Pekanbaru (ANTARA News) - Kalangan akademisi menilai rencana kenaikan harga BBM bersubsidi sudah sangat terlambat dan tak praktis jika ada harganya dibedakan.

"Menaikkan harga BBM itu memang sudah sangat terlambat atau tepatnya tiga tahu lalu. Jika sejak dulu dilakukan itu maka berbagai kegiatan pembangunan jalan, kereta api atau jalan tol Sumatera, hingga Trans Sulawesi, Kalimantan dan Papua sudah bisa direalisasikan," kata Pakar ekonomi dari Universitas Andalas Prof, Dr, Elfindri.

Elfindri mengisyaratkan pemerintah untuk segera menetapkan kebijakan kenaikan harga BBM bersubsidi satu harga saja.

"Yang praktis kenaikan harga BBM bersubsidi satu harga saja, sebab akan mudah dilaksanakan dan akan besar pula dampaknya terhadap pengurangan defisit anggaran," katanya.

Menurut guru besar Unand itu, kebijakan dua harga justru akan masih mengakibatkan kelompok berkendaraan umum dan bermotor akan diuntungkan dalam pemilu.

"Diuntungkan dalam Pemilu maksudnya, kebijakan itu hanya untuk menarik simpati masyarakat namun demikian, inflasinya juga akan tetap sama besar dan kompensasi yang diberikan juga demikian," katanya.

Ia memandang bahwa kenaikan harga BBM bisa menaikkan indeks harga umum dan dengan demikian pemerintah berupaya melakukan kompensasi untuk keluarga miskin.

Untuk program kompensasi bagi keluarga miskin tersebut, katanya, jauh lebih baik jika dibandingkan digunakan untuk program food for work atau cash for work.

"Kedua program trersebut adalah program yang mendorong orang bekerja, mislanya membersihkan bandar selokan, mengerjakan sawah , empang, mencat fasilitas publik kemudian diberi kompensasi upah kerja," katanya.

Menurut Elfindri, kenaikan harga BBM bersubsidi sangat diperlukan untuk menghindari dampak negatif terhadap APBN.

Elfindri membandingkan harga BBM di Vietnam serta Thailand yang Rp9.000 sampai Rp12.000 per liter, bahkan di Eropa harga BBM kini sudah mencapai setara Rp24.000 liter.

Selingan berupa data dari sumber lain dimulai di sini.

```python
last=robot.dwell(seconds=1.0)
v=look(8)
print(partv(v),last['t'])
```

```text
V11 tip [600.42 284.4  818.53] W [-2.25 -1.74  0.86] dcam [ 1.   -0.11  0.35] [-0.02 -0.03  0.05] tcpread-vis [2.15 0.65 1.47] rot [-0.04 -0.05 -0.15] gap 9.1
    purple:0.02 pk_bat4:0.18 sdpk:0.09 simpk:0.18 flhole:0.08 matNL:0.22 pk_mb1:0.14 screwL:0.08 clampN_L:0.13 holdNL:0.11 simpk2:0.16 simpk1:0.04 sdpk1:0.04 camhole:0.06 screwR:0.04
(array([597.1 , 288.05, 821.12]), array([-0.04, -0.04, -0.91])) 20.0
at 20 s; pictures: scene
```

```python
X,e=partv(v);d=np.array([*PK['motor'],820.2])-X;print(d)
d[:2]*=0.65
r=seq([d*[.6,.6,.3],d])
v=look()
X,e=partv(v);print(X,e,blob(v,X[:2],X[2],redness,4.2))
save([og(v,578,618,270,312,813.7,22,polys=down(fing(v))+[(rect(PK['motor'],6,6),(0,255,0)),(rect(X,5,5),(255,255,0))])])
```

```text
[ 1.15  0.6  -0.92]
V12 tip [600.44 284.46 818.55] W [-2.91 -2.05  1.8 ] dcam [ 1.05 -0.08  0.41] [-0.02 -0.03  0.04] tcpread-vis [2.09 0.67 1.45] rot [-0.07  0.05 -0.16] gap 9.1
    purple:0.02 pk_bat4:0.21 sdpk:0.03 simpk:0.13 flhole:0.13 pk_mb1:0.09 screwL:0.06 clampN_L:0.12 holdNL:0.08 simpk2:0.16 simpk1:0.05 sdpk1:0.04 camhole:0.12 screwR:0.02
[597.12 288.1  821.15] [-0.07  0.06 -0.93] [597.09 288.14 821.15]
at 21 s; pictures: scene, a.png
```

"Di samping itu, masyarakat di Eropa dikenai pajak pembelian BBM, namun di Indonesia justru tidak demikian," katanya.

Penerapan pajak BBM di Indonesia, katanya lagi, sebenarnya bisa disusun dan diterapkan sekitar tiga tahun dari sekarang.

"Kebijakan ini penting sekaligus akan mengalihkan penggunaan energi ke yang lebih murah," katanya.

Sementara itu, ketika harga BBM dinaikkan sebaiknya pemerintah juga perlu menyiapkan ke mana dana pengurangan subsidi itu dikucurkan.

"Karena itu, naikkan harga BBM bersubsidi juga harus dibarengi dengan akuntabilitas dengan penjelasan berapa struktur biaya dan berapa subsidi serta untuk apa pengurangan subdisi tersebut," katanya.